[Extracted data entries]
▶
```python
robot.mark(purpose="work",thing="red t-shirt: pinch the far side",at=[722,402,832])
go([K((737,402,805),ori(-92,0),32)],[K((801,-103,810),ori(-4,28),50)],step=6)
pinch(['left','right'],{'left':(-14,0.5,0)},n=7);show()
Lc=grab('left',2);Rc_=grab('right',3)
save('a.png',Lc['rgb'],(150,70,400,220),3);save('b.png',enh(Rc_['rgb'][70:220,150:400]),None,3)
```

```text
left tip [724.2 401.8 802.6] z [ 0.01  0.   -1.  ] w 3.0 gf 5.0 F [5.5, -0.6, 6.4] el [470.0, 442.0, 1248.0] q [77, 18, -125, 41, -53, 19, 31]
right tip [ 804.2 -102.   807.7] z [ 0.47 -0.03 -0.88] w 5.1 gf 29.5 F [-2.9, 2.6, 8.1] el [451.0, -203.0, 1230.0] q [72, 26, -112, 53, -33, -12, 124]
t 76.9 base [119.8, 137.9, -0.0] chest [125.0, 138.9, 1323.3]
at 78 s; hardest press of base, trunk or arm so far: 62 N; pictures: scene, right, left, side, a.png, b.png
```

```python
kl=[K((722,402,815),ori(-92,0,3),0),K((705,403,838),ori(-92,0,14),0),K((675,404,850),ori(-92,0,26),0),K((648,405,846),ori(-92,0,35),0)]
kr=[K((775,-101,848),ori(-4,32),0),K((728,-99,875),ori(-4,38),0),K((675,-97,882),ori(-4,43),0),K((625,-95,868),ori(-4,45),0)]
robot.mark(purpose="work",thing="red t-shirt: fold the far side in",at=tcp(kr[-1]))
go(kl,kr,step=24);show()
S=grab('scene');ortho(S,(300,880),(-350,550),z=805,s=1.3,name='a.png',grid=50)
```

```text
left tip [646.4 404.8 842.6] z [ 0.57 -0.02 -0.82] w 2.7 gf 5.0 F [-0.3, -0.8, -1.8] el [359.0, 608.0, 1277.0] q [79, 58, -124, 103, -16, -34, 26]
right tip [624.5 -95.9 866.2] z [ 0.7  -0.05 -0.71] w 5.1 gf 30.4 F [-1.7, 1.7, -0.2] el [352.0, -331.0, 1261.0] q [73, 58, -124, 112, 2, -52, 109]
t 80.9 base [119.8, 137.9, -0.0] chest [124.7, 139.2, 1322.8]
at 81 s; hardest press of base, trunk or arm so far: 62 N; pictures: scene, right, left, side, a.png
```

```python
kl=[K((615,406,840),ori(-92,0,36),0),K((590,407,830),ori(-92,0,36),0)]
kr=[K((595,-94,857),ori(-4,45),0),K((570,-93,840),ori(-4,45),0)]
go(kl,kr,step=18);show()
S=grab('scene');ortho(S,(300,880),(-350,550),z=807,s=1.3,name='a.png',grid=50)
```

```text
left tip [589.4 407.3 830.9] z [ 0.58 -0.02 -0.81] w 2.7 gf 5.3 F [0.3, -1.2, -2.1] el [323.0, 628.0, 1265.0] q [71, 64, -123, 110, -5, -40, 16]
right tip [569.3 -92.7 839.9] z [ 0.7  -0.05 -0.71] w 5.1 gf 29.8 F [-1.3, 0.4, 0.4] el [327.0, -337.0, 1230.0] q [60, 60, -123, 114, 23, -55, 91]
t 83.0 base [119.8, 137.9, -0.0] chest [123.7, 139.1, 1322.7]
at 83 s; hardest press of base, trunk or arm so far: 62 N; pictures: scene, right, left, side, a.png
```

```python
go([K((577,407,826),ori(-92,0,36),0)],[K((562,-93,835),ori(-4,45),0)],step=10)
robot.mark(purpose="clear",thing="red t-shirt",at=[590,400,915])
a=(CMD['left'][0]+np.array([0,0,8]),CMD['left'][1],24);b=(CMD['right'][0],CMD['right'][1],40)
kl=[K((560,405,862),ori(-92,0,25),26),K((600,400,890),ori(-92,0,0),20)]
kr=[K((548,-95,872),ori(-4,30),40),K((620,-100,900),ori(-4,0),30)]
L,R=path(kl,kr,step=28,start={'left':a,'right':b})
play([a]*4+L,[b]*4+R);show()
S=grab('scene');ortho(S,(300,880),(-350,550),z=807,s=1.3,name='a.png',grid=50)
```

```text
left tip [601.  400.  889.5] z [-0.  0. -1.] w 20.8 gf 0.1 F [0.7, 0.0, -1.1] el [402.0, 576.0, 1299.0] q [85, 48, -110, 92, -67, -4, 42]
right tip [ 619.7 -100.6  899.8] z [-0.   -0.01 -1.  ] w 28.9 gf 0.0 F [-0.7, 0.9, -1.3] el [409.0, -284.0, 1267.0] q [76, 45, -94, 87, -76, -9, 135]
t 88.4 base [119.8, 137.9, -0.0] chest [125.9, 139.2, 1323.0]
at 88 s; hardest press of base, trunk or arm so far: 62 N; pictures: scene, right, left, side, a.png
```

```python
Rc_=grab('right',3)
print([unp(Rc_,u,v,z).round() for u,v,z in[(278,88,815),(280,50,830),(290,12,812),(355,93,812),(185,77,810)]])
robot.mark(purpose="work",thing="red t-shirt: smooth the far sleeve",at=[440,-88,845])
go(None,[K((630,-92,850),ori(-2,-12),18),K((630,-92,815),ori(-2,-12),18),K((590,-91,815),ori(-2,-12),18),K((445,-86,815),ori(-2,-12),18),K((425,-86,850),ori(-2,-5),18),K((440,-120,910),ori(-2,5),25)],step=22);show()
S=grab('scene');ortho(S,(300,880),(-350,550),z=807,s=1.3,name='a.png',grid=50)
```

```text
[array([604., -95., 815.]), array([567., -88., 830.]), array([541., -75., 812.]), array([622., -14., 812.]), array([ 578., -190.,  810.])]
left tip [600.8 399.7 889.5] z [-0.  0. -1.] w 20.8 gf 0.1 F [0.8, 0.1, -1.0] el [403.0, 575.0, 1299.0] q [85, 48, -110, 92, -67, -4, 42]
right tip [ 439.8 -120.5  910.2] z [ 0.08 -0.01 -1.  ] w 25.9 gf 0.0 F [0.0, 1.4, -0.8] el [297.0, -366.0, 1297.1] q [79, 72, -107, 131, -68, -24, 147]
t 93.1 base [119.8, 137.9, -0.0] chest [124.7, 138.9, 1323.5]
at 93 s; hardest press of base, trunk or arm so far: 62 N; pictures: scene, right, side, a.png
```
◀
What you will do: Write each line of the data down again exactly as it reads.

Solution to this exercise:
```python
robot.mark(purpose="work",thing="red t-shirt: pinch the far side",at=[722,402,832])
go([K((737,402,805),ori(-92,0),32)],[K((801,-103,810),ori(-4,28),50)],step=6)
pinch(['left','right'],{'left':(-14,0.5,0)},n=7);show()
Lc=grab('left',2);Rc_=grab('right',3)
save('a.png',Lc['rgb'],(150,70,400,220),3);save('b.png',enh(Rc_['rgb'][70:220,150:400]),None,3)
```

```text
left tip [724.2 401.8 802.6] z [ 0.01  0.   -1.  ] w 3.0 gf 5.0 F [5.5, -0.6, 6.4] el [470.0, 442.0, 1248.0] q [77, 18, -125, 41, -53, 19, 31]
right tip [ 804.2 -102.   807.7] z [ 0.47 -0.03 -0.88] w 5.1 gf 29.5 F [-2.9, 2.6, 8.1] el [451.0, -203.0, 1230.0] q [72, 26, -112, 53, -33, -12, 124]
t 76.9 base [119.8, 137.9, -0.0] chest [125.0, 138.9, 1323.3]
at 78 s; hardest press of base, trunk or arm so far: 62 N; pictures: scene, right, left, side, a.png, b.png
```

```python
kl=[K((722,402,815),ori(-92,0,3),0),K((705,403,838),ori(-92,0,14),0),K((675,404,850),ori(-92,0,26),0),K((648,405,846),ori(-92,0,35),0)]
kr=[K((775,-101,848),ori(-4,32),0),K((728,-99,875),ori(-4,38),0),K((675,-97,882),ori(-4,43),0),K((625,-95,868),ori(-4,45),0)]
robot.mark(purpose="work",thing="red t-shirt: fold the far side in",at=tcp(kr[-1]))
go(kl,kr,step=24);show()
S=grab('scene');ortho(S,(300,880),(-350,550),z=805,s=1.3,name='a.png',grid=50)
```

```text
left tip [646.4 404.8 842.6] z [ 0.57 -0.02 -0.82] w 2.7 gf 5.0 F [-0.3, -0.8, -1.8] el [359.0, 608.0, 1277.0] q [79, 58, -124, 103, -16, -34, 26]
right tip [624.5 -95.9 866.2] z [ 0.7  -0.05 -0.71] w 5.1 gf 30.4 F [-1.7, 1.7, -0.2] el [352.0, -331.0, 1261.0] q [73, 58, -124, 112, 2, -52, 109]
t 80.9 base [119.8, 137.9, -0.0] chest [124.7, 139.2, 1322.8]
at 81 s; hardest press of base, trunk or arm so far: 62 N; pictures: scene, right, left, side, a.png
```

```python
kl=[K((615,406,840),ori(-92,0,36),0),K((590,407,830),ori(-92,0,36),0)]
kr=[K((595,-94,857),ori(-4,45),0),K((570,-93,840),ori(-4,45),0)]
go(kl,kr,step=18);show()
S=grab('scene');ortho(S,(300,880),(-350,550),z=807,s=1.3,name='a.png',grid=50)
```

```text
left tip [589.4 407.3 830.9] z [ 0.58 -0.02 -0.81] w 2.7 gf 5.3 F [0.3, -1.2, -2.1] el [323.0, 628.0, 1265.0] q [71, 64, -123, 110, -5, -40, 16]
right tip [569.3 -92.7 839.9] z [ 0.7  -0.05 -0.71] w 5.1 gf 29.8 F [-1.3, 0.4, 0.4] el [327.0, -337.0, 1230.0] q [60, 60, -123, 114, 23, -55, 91]
t 83.0 base [119.8, 137.9, -0.0] chest [123.7, 139.1, 1322.7]
at 83 s; hardest press of base, trunk or arm so far: 62 N; pictures: scene, right, left, side, a.png
```

```python
go([K((577,407,826),ori(-92,0,36),0)],[K((562,-93,835),ori(-4,45),0)],step=10)
robot.mark(purpose="clear",thing="red t-shirt",at=[590,400,915])
a=(CMD['left'][0]+np.array([0,0,8]),CMD['left'][1],24);b=(CMD['right'][0],CMD['right'][1],40)
kl=[K((560,405,862),ori(-92,0,25),26),K((600,400,890),ori(-92,0,0),20)]
kr=[K((548,-95,872),ori(-4,30),40),K((620,-100,900),ori(-4,0),30)]
L,R=path(kl,kr,step=28,start={'left':a,'right':b})
play([a]*4+L,[b]*4+R);show()
S=grab('scene');ortho(S,(300,880),(-350,550),z=807,s=1.3,name='a.png',grid=50)
```

```text
left tip [601.  400.  889.5] z [-0.  0. -1.] w 20.8 gf 0.1 F [0.7, 0.0, -1.1] el [402.0, 576.0, 1299.0] q [85, 48, -110, 92, -67, -4, 42]
right tip [ 619.7 -100.6  899.8] z [-0.   -0.01 -1.  ] w 28.9 gf 0.0 F [-0.7, 0.9, -1.3] el [409.0, -284.0, 1267.0] q [76, 45, -94, 87, -76, -9, 135]
t 88.4 base [119.8, 137.9, -0.0] chest [125.9, 139.2, 1323.0]
at 88 s; hardest press of base, trunk or arm so far: 62 N; pictures: scene, right, left, side, a.png
```

```python
Rc_=grab('right',3)
print([unp(Rc_,u,v,z).round() for u,v,z in[(278,88,815),(280,50,830),(290,12,812),(355,93,812),(185,77,810)]])
robot.mark(purpose="work",thing="red t-shirt: smooth the far sleeve",at=[440,-88,845])
go(None,[K((630,-92,850),ori(-2,-12),18),K((630,-92,815),ori(-2,-12),18),K((590,-91,815),ori(-2,-12),18),K((445,-86,815),ori(-2,-12),18),K((425,-86,850),ori(-2,-5),18),K((440,-120,910),ori(-2,5),25)],step=22);show()
S=grab('scene');ortho(S,(300,880),(-350,550),z=807,s=1.3,name='a.png',grid=50)
```

```text
[array([604., -95., 815.]), array([567., -88., 830.]), array([541., -75., 812.]), array([622., -14., 812.]), array([ 578., -190.,  810.])]
left tip [600.8 399.7 889.5] z [-0.  0. -1.] w 20.8 gf 0.1 F [0.8, 0.1, -1.0] el [403.0, 575.0, 1299.0] q [85, 48, -110, 92, -67, -4, 42]
right tip [ 439.8 -120.5  910.2] z [ 0.08 -0.01 -1.  ] w 25.9 gf 0.0 F [0.0, 1.4, -0.8] el [297.0, -366.0, 1297.1] q [79, 72, -107, 131, -68, -24, 147]
t 93.1 base [119.8, 137.9, -0.0] chest [124.7, 138.9, 1323.5]
at 93 s; hardest press of base, trunk or arm so far: 62 N; pictures: scene, right, side, a.png
```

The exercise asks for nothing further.